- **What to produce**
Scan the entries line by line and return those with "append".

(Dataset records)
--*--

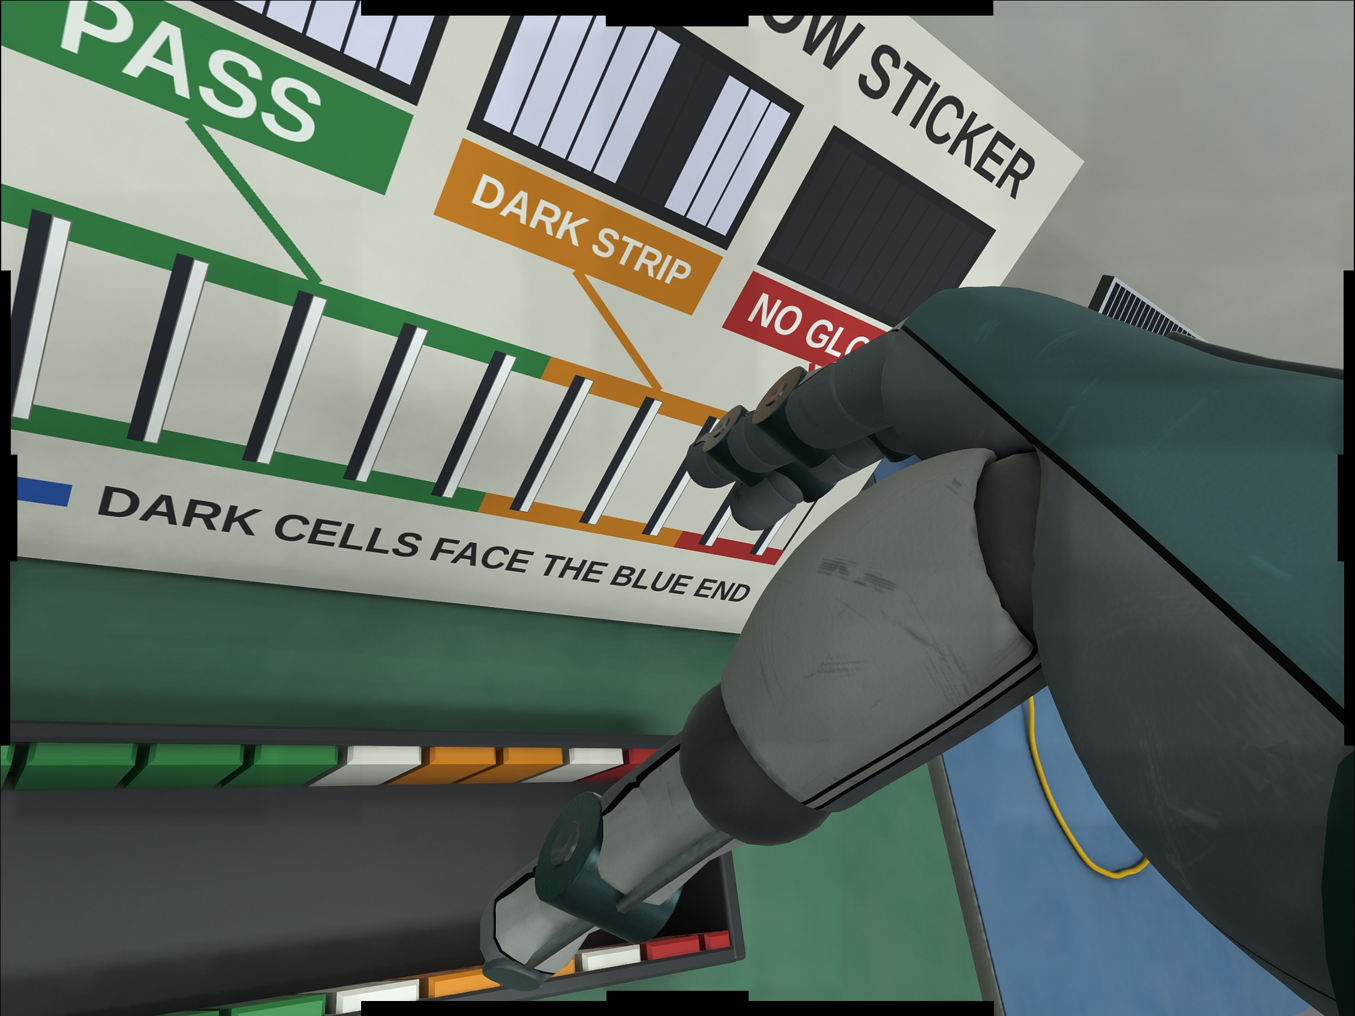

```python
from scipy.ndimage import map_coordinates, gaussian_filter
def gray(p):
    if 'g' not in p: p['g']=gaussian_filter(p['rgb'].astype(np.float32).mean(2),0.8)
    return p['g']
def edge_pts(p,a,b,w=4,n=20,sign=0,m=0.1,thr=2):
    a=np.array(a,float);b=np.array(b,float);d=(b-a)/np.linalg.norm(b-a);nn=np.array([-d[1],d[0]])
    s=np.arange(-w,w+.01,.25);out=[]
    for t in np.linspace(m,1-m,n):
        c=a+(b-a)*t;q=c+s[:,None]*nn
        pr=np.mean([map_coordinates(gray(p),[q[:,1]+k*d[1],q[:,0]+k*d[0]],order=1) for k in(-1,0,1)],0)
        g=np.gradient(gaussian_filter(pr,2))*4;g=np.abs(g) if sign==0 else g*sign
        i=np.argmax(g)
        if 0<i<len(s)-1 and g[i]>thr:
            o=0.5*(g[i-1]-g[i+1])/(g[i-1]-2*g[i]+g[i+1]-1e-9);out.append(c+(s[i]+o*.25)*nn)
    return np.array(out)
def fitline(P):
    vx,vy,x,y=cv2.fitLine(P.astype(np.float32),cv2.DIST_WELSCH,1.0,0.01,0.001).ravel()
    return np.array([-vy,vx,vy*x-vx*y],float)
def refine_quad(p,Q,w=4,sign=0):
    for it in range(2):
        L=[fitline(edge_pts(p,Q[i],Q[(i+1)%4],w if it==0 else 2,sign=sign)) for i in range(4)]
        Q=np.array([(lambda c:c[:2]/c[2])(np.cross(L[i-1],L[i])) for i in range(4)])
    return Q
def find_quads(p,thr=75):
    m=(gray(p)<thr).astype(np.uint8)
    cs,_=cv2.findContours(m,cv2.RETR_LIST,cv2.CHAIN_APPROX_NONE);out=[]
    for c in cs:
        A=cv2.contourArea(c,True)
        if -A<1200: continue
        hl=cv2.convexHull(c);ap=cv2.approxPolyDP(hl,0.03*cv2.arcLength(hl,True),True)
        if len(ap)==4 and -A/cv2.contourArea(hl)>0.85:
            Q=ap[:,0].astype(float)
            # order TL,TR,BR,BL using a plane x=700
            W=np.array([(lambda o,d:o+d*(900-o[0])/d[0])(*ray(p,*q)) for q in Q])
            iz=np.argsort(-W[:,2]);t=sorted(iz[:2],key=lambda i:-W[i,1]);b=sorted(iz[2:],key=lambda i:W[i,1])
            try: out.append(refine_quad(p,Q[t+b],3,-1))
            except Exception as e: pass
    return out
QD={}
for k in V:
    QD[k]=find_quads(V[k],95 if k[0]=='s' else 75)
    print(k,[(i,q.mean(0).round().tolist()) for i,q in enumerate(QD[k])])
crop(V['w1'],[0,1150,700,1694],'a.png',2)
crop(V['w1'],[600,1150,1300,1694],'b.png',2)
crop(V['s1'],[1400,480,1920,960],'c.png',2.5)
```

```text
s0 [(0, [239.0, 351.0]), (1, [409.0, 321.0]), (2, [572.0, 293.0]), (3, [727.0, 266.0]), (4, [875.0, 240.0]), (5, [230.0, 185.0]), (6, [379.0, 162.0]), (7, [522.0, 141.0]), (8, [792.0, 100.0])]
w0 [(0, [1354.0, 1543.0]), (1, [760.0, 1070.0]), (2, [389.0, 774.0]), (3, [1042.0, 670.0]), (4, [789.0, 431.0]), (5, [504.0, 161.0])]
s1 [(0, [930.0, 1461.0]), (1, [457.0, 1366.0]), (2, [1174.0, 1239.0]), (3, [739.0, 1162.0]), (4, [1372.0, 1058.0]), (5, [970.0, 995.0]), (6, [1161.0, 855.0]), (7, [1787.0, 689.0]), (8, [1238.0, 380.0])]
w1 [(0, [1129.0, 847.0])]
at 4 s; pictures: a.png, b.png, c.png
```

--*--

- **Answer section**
            o=0.5*(g[i-1]-g[i+1])/(g[i-1]-2*g[i]+g[i+1]-1e-9);out.append(c+(s[i]+o*.25)*nn)
            try: out.append(refine_quad(p,Q[t+b],3,-1))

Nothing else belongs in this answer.